(Reuters) - England caretaker manager Gareth Southgate is confident his familiarity with the players will help him adapt quickly to a role he landed at short notice following Sam Allardyce’s sacking on Tuesday.
Southgate, coach of the under-21 side, will take charge of the senior team for the next four matches, including 2018 World Cup qualifiers against Malta on Oct. 8 and in Slovenia three days later, and is due to name his first squad this weekend.
Allardyce was sacked by the Football Association (FA) after just one game in charge for behaving “inappropriately” as he sought a lucrative sideline role in an undercover sting set up by the Daily Telegraph newspaper.
“It’s obviously been a difficult situation for the FA but it was important that there was some stability and continuity for everybody,” Southgate told the FA’s website (www.thefa.com).
”So, from my point of view, it was important to step forward and give us the best possible chance to win these games.
“With my experience with the under-21s in international football, and having worked with so many of the players who have moved up to the seniors as well, I think we are in a good position to prepare for these games.”
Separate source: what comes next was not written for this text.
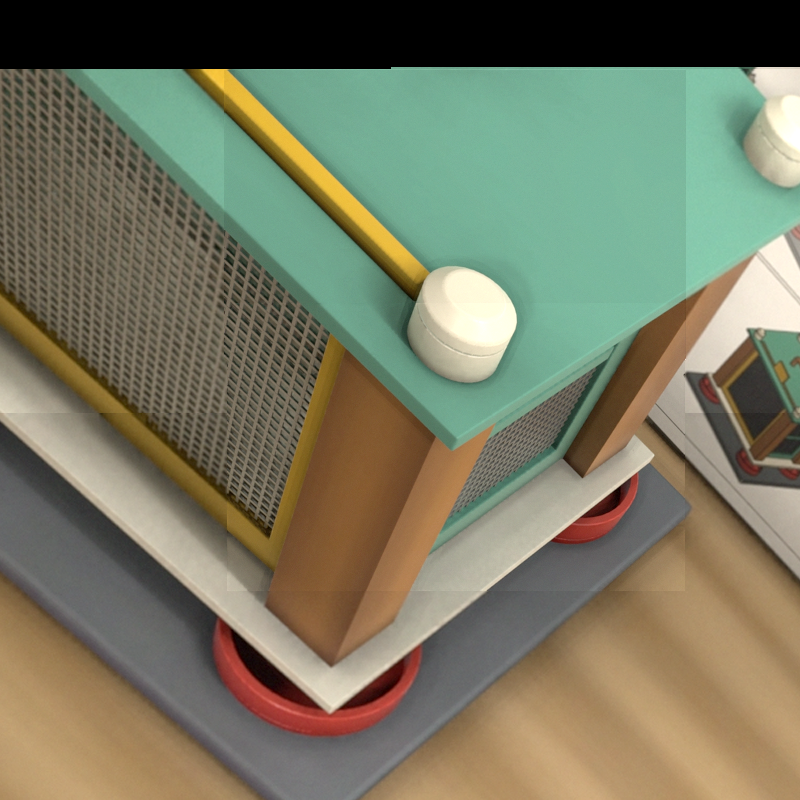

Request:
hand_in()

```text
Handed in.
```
The former England centre-half ruled himself out of the running to take charge of the senior side in July when Roy Hodgson resigned following England’s dismal Euro 2016 campaign but Southgate is looking forward to the challenge ahead.
“I was very proud to have played more than 50 times for my country and to have worn the armband, so to manage England will be a huge responsibility and a huge honour for me,” the 46-year-old added.
“It’s a difficult circumstance for me, because we’ve lost two senior coaches in the last few months who have both been very good to me, so that complicates my feelings. I certainly wish them both all the best for the future.”
Southgate will also lead England against Scotland in a third World Cup qualifier in November and in an international friendly against Spain.